I’m working my way through the Woodward book, stopping to reflect as I read. All of the nuggets we’ve seen mentioned on cable news are there, and comport with what we see of Trump every day.

What comes through more strongly in the book than I had thought about before is that Trump is like the crazy uncle in the attic, wandering around the White House while the business of the country is carried on by his mostly B-team cabinet officials, relatives, hangers on, or ex Fox news people. Trump spends hours a day watching television and talking on the phone to his cronies and drinking soda. Literally. He doesn’t come down to the office until around 11 am, and once there the TV’s are immediately turned to Fox News. I suspect he foregoes the PDB, the president’s daily briefing. Too many words. I don’t know on whom we are relying for presidential judgment regarding the crises of the day, but it isn’t Trump. Whatever else recent presidents used to do on a daily basis — talk with world leaders, attend meetings and have briefings, consult with cabinet officials and military leaders — Trump isn’t doing that. Someone else is — probably a lot of someones.

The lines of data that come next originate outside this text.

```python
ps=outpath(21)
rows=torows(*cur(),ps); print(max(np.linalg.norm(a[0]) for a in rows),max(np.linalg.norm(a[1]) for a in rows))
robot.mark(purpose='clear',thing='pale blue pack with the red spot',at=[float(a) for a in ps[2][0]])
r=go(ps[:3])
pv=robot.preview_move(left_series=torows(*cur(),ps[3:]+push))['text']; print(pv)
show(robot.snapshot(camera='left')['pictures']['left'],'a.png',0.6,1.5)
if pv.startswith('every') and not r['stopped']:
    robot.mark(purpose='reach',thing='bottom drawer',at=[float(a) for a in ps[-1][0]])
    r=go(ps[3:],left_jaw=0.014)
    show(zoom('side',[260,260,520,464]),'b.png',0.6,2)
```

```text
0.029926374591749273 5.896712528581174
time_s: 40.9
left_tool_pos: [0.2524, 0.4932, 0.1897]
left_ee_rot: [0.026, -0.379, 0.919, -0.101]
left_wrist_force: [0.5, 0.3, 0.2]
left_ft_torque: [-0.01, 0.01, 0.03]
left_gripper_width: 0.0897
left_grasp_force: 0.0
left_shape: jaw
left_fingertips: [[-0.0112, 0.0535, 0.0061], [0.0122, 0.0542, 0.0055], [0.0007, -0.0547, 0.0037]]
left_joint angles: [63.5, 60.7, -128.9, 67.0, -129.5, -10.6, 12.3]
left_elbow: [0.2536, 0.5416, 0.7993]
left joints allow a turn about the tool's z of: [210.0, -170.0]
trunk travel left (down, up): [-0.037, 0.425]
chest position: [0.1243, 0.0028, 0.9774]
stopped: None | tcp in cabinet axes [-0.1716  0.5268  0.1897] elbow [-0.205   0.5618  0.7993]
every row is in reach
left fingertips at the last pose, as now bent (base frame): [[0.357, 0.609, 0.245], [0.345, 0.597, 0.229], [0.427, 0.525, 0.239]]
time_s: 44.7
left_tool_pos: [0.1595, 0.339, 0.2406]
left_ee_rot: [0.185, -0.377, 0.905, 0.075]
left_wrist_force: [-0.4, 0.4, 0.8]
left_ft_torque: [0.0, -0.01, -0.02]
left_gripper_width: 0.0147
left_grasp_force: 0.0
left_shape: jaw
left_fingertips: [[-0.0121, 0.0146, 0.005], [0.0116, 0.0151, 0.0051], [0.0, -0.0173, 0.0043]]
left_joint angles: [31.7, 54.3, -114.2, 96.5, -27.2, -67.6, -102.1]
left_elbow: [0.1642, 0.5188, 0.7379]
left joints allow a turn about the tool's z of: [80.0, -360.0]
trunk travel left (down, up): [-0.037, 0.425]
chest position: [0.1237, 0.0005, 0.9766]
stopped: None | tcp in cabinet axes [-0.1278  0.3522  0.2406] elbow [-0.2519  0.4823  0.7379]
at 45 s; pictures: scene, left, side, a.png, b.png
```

A point I wrote about earlier — my belief that Trump isn’t smart — is confirmed not only by the book, but in this latest round of tariffs with China. Trump has fundamental misconceptions about a lot of things, and he holds on to them tenaciously even when corrected by his senior people. He believes, or says he believes, that China is paying us billions in tariffs. Actually, the tariffs are paid by the end consumer: American families.

Trump is, in office, just what he’s always been: the reality star, the performer. The U.S. presidency is looking more and more like The Apprentice, but the stakes are so very much higher.